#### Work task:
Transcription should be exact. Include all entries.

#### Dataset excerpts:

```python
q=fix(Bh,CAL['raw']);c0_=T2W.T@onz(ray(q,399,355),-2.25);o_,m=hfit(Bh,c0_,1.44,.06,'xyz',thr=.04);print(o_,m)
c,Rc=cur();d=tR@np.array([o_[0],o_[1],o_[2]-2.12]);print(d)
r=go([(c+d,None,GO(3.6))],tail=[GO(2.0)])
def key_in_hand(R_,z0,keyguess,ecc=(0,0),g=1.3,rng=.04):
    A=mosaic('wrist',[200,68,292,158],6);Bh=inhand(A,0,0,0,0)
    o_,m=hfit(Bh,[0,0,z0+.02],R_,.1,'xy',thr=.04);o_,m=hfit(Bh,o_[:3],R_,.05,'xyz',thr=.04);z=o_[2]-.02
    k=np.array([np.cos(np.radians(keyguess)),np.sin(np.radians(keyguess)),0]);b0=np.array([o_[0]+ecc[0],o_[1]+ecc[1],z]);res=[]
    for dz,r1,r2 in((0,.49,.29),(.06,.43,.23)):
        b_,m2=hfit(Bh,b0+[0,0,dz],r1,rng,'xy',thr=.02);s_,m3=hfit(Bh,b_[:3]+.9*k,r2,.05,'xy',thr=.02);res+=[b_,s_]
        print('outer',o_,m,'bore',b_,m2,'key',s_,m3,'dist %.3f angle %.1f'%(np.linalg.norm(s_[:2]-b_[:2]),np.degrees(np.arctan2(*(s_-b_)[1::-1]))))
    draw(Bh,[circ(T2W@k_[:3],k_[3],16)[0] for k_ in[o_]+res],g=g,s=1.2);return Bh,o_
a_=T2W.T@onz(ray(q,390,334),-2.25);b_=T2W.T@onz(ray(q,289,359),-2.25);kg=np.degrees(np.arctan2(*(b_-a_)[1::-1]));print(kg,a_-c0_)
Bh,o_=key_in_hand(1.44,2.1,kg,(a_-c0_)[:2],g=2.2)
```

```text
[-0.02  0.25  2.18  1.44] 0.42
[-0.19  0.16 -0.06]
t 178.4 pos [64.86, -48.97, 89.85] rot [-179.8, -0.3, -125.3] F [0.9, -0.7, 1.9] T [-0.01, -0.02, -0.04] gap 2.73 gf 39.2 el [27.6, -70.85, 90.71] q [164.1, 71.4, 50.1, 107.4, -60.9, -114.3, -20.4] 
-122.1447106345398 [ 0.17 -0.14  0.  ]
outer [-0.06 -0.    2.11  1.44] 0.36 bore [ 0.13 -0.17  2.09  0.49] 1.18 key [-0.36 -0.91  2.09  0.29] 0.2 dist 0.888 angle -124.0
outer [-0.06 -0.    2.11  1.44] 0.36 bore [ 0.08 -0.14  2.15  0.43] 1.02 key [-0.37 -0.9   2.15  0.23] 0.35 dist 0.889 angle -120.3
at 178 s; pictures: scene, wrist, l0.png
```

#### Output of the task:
```python
q=fix(Bh,CAL['raw']);c0_=T2W.T@onz(ray(q,399,355),-2.25);o_,m=hfit(Bh,c0_,1.44,.06,'xyz',thr=.04);print(o_,m)
c,Rc=cur();d=tR@np.array([o_[0],o_[1],o_[2]-2.12]);print(d)
r=go([(c+d,None,GO(3.6))],tail=[GO(2.0)])
def key_in_hand(R_,z0,keyguess,ecc=(0,0),g=1.3,rng=.04):
    A=mosaic('wrist',[200,68,292,158],6);Bh=inhand(A,0,0,0,0)
    o_,m=hfit(Bh,[0,0,z0+.02],R_,.1,'xy',thr=.04);o_,m=hfit(Bh,o_[:3],R_,.05,'xyz',thr=.04);z=o_[2]-.02
    k=np.array([np.cos(np.radians(keyguess)),np.sin(np.radians(keyguess)),0]);b0=np.array([o_[0]+ecc[0],o_[1]+ecc[1],z]);res=[]
    for dz,r1,r2 in((0,.49,.29),(.06,.43,.23)):
        b_,m2=hfit(Bh,b0+[0,0,dz],r1,rng,'xy',thr=.02);s_,m3=hfit(Bh,b_[:3]+.9*k,r2,.05,'xy',thr=.02);res+=[b_,s_]
        print('outer',o_,m,'bore',b_,m2,'key',s_,m3,'dist %.3f angle %.1f'%(np.linalg.norm(s_[:2]-b_[:2]),np.degrees(np.arctan2(*(s_-b_)[1::-1]))))
    draw(Bh,[circ(T2W@k_[:3],k_[3],16)[0] for k_ in[o_]+res],g=g,s=1.2);return Bh,o_
a_=T2W.T@onz(ray(q,390,334),-2.25);b_=T2W.T@onz(ray(q,289,359),-2.25);kg=np.degrees(np.arctan2(*(b_-a_)[1::-1]));print(kg,a_-c0_)
Bh,o_=key_in_hand(1.44,2.1,kg,(a_-c0_)[:2],g=2.2)
```

```text
[-0.02  0.25  2.18  1.44] 0.42
[-0.19  0.16 -0.06]
t 178.4 pos [64.86, -48.97, 89.85] rot [-179.8, -0.3, -125.3] F [0.9, -0.7, 1.9] T [-0.01, -0.02, -0.04] gap 2.73 gf 39.2 el [27.6, -70.85, 90.71] q [164.1, 71.4, 50.1, 107.4, -60.9, -114.3, -20.4] 
-122.1447106345398 [ 0.17 -0.14  0.  ]
outer [-0.06 -0.    2.11  1.44] 0.36 bore [ 0.13 -0.17  2.09  0.49] 1.18 key [-0.36 -0.91  2.09  0.29] 0.2 dist 0.888 angle -124.0
outer [-0.06 -0.    2.11  1.44] 0.36 bore [ 0.08 -0.14  2.15  0.43] 1.02 key [-0.37 -0.9   2.15  0.23] 0.35 dist 0.889 angle -120.3
at 178 s; pictures: scene, wrist, l0.png
```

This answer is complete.